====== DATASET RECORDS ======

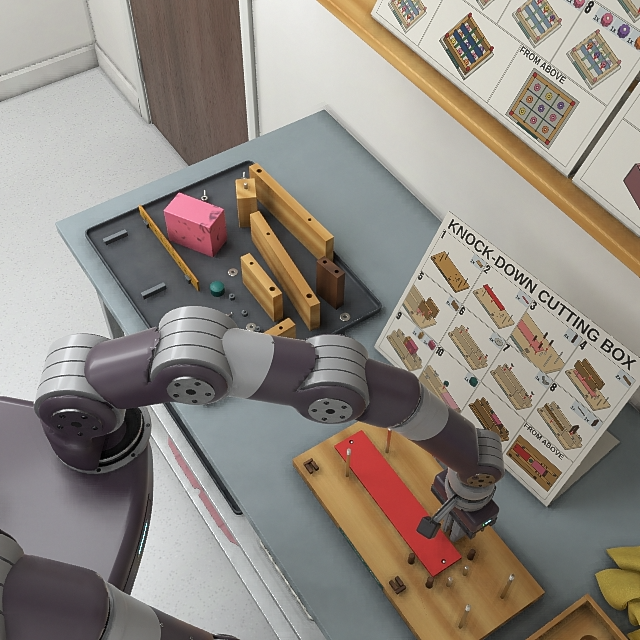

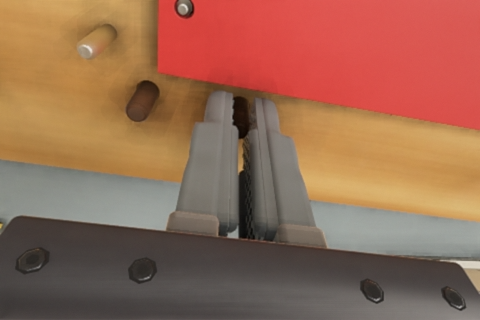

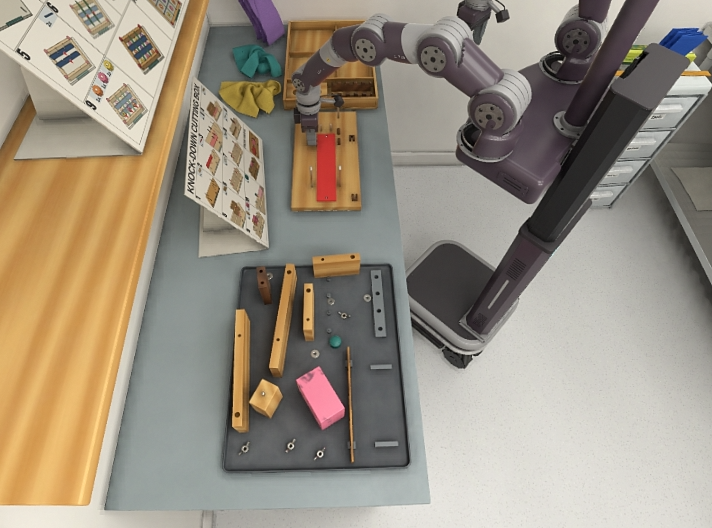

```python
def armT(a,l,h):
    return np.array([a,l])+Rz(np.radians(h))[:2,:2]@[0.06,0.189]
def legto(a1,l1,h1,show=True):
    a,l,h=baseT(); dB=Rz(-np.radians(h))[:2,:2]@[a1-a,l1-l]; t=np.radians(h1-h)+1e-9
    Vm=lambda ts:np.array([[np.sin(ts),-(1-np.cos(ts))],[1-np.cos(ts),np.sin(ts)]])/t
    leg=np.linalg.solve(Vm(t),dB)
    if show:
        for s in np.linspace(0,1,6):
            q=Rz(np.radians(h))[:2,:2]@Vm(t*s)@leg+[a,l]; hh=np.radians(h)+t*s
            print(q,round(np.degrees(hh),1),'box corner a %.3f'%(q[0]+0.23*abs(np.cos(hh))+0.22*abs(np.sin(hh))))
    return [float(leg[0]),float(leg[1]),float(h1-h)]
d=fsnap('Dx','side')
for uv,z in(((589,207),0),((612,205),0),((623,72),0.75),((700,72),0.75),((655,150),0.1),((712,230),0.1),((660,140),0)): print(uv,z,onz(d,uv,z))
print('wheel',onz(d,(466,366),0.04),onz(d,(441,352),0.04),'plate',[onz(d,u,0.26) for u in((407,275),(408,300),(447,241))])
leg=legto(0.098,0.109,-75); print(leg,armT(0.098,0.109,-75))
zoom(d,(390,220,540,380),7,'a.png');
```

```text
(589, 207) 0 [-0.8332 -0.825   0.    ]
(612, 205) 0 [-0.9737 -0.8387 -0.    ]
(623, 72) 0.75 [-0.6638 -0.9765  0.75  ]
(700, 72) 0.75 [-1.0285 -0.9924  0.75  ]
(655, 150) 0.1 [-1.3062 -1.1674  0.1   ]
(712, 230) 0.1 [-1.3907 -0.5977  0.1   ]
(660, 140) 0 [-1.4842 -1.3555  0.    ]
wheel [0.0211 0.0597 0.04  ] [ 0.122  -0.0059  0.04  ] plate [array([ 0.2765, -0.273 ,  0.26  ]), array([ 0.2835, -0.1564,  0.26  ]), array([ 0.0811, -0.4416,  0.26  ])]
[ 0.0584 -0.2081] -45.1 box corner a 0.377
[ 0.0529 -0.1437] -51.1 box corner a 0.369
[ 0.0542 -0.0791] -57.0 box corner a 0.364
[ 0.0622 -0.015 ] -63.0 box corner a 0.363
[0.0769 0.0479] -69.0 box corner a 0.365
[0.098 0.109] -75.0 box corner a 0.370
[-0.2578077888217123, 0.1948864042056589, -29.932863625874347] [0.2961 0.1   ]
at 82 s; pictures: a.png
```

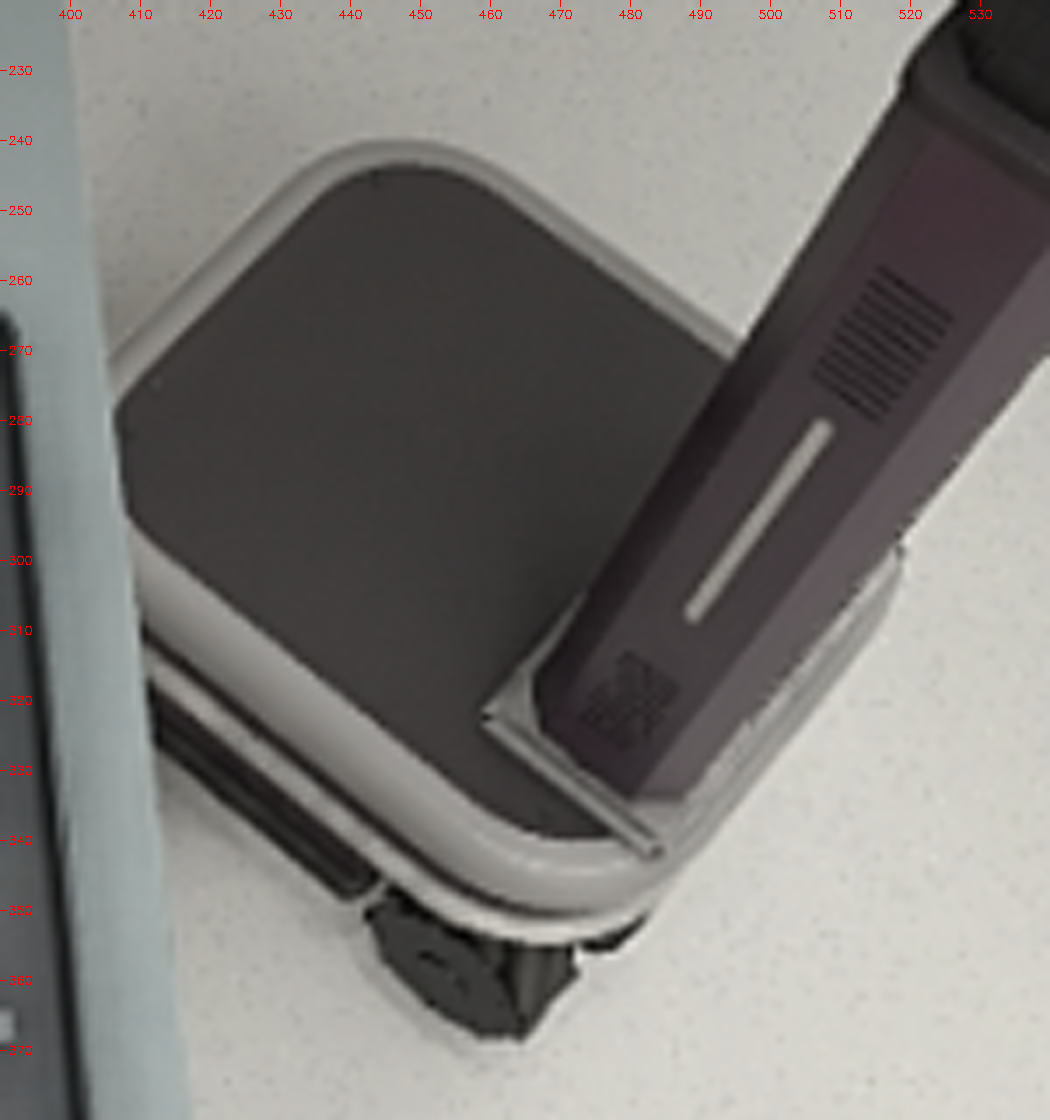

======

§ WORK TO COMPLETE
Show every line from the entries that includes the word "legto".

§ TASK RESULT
def legto(a1,l1,h1,show=True):
leg=legto(0.098,0.109,-75); print(leg,armT(0.098,0.109,-75))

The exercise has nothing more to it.